SIDNEY — Legislation proposed in February by Rep. Nino Vitale, R-Urbana, 85th District, has elicited uneasy responses from local law enforcement officials.
Earlier this year, Vitale presented legislation that would nullify in Ohio all federal laws enacted since Jan. 1, 2016, that have anything to do with firearms, and would criminalize anyone, including police, sheriffs and their staffs, who enforced such federal law. House Bill 460 has been referred to the Ohio legislature’s State Government Committee, according to an aide in Vitale’s office who asked not to be identified.
See sidebar for the bill’s text.
In answer to inquiries made by the Sidney Daily News, Shelby County Prosecutor Tim Sell, Shelby County Sheriff John Lenhart and Sidney Police Chief Will Balling expressed concern over the ramifications of such a bill.
Balling questioned its constitutionality.
“This legislation … if adopted, (would) potentially negatively impact home rule authority within the state of Ohio. This bill would force jurisdictions to decide whether to follow potential federal regulations or state regulations that could oppose each other. If we — local governments — would follow federal regulations, the state then could impose fines and other penalties on local governments and their staff,” he said.

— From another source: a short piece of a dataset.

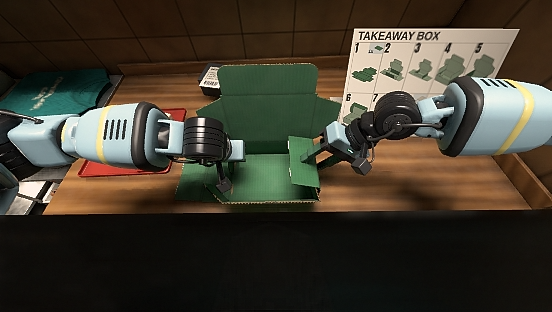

Sell said the measure would create a difficult situation for law enforcement officers, including prosecutors.
“We’re not in the business of violating federal laws,” he said. “Local law enforcement, including prosecutors, are in the business of enforcing state laws; however, in the process of doing that, we would not want to violate federal law. (HB 460) is a tough law that would leave law enforcement in a tough position.”
Lenhart went so far as to say that adhering to such a law would cause him to violate his oath of office.
“I took an oath to uphold the Constitution of the state of Ohio and the Constitution of the United States. While I support the legal rights of citizens to bear arms, I do that understanding that there are times when individuals act irresponsibly, and there is a penalty for such behavior. Men and women in law enforcement or our military are not politicians and must follow the law as enacted by legislators. Nobody supports the Second Amendment more than I do, but I also live in a realistic world.”
In addition, he voiced concern that if this law were in place and he participated in any enforcement action or investigation of a federal law, he would be charged with a crime, a first degree misdemeanor.
Both Lenhart and Balling worried about what it might mean to local coffers if they elected to follow federal regulations that went against state ones.
“By complying with this introduced version, I could forego tens of thousands of federal money that could come to Shelby County,” Lenhart said. “The total operating budget for Shelby County is the same as it was in 2001, according to the Shelby County commissioners. This would be absolutely irresponsible on my part, and I believe a miscarriage of justice for the citizens of this county and the state of Ohio if House Bill 460 becomes law.”
The house will not even consider whether or not to make it a law until the proposal has worked its way through the legislative process. That means it first will get four hearings by the State Government Committee.
Vitale will present it and discuss why he proposed it. Then, other proponents of the bill will be heard. They may include some or all of its 10 cosponsors, all Republicans, including Rep. Jim Buchy, R-Greenville, 84th District, as well as lobbyists and citizens. The third hearing will give opponents of the legislation a chance to present their case. The fourth hearing allows interested parties on either side of the issue to speak.
Following the hearings, the committee will vote on whether or not to refer the bill to the full house for a vote. If they do so refer it, the bill will then move into the Rules and References Committee, who will vote for the date to put it on the house floor. And on that date, the members of the state House of Representatives will begin to debate it in advance of a vote.
No committee hearings have yet been scheduled.
“The city of Sidney will continue to monitor this bill,” Balling said.